Face à cinq futurs conseillers en économie sociale familiale (CESF) de l’institut régional de travail social (IRTS) de Lorraine, rattachés à l’antenne de Thaon-les-Vosges, Loïc Alba, de l'association Antigone, énonce calmement les consignes. Rien ne laisse encore deviner la thématique de l’après-midi. Les formateurs ont volontairement caché aux étudiants le thème du jour : l’exploitation sexuelle des mineurs.
Des indices
La porte s’ouvre. Le groupe pénètre dans une chambre minutieusement reconstituée. Un lit défait, une coiffeuse avec plein de produits de maquillage, des posters de chevaux, une photo de sa sœur « adorée », un bureau encombré avec une photo de Fiona et Bryan, accompagnée d’un mot griffonné : « Un an déjà, j’te kiffe ! » … Musique et odeur d’encens complètent l’ambiance. Et sur une chaise, deux tableaux : l’un marqué d’un plus, l’autre d’un moins, les invitent à écrire les éléments positifs et négatifs de la vie de Fiona.
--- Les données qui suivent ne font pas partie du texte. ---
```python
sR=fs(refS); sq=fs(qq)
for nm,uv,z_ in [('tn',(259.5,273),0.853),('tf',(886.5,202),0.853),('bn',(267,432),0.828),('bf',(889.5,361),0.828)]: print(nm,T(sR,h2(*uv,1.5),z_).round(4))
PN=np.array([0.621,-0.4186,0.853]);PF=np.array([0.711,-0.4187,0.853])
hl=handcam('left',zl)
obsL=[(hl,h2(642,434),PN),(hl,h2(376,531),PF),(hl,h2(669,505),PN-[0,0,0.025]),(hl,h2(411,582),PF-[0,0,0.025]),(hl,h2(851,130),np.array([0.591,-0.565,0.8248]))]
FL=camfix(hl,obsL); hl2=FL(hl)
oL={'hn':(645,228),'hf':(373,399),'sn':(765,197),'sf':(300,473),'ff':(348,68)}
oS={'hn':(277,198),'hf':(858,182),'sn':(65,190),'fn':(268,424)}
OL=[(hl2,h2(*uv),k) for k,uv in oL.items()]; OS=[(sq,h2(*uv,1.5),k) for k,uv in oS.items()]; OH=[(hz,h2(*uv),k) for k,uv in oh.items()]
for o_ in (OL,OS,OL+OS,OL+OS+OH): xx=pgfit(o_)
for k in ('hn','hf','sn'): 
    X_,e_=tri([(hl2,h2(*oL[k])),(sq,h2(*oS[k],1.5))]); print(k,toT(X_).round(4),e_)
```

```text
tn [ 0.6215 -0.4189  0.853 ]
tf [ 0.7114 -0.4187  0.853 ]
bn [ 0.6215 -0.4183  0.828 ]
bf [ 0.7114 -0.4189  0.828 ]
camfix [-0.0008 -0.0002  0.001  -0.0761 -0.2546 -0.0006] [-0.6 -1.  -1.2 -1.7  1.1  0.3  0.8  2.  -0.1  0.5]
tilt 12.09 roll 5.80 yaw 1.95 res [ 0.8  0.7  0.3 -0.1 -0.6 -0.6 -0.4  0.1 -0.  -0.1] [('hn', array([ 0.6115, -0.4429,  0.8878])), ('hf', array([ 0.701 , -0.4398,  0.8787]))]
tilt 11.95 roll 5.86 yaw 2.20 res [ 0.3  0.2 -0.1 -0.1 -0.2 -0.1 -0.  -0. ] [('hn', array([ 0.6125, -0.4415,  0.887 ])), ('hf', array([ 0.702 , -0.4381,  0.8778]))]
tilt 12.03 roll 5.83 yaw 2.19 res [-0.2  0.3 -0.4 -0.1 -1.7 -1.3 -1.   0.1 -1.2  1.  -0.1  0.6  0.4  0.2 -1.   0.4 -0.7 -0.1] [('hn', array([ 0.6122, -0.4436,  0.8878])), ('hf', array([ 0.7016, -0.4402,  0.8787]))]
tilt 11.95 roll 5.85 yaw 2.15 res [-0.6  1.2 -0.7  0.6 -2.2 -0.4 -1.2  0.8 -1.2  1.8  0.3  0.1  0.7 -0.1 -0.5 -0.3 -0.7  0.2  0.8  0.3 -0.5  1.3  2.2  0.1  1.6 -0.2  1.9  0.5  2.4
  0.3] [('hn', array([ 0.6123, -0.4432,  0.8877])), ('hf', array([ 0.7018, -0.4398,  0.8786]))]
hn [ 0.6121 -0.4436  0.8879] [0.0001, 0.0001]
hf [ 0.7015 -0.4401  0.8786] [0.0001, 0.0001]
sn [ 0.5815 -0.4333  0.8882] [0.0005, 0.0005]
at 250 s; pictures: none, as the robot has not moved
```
À peine entré, le petit groupe se disperse et commence à fouiller : « Elle fume, j’ai trouvé de la beuh ! » « Et elle boit de la vodka. À 15 ans ! » « Tu as regardé sous le tapis ? » « Il y a une enveloppe avec plein de billets… » Les découvertes s’enchaînent. Dans le carnet de correspondance, des absences répétées. Dans un sac, des préservatifs et des tenues sexy. Des billets de train pour Paris. Dans un tiroir, des ordonnances : « Un bilan sanguin pour des IST… », décrypte une étudiante. Une brochure du planning familial traîne sur la table de nuit… « Au moins, elle s’informe ! »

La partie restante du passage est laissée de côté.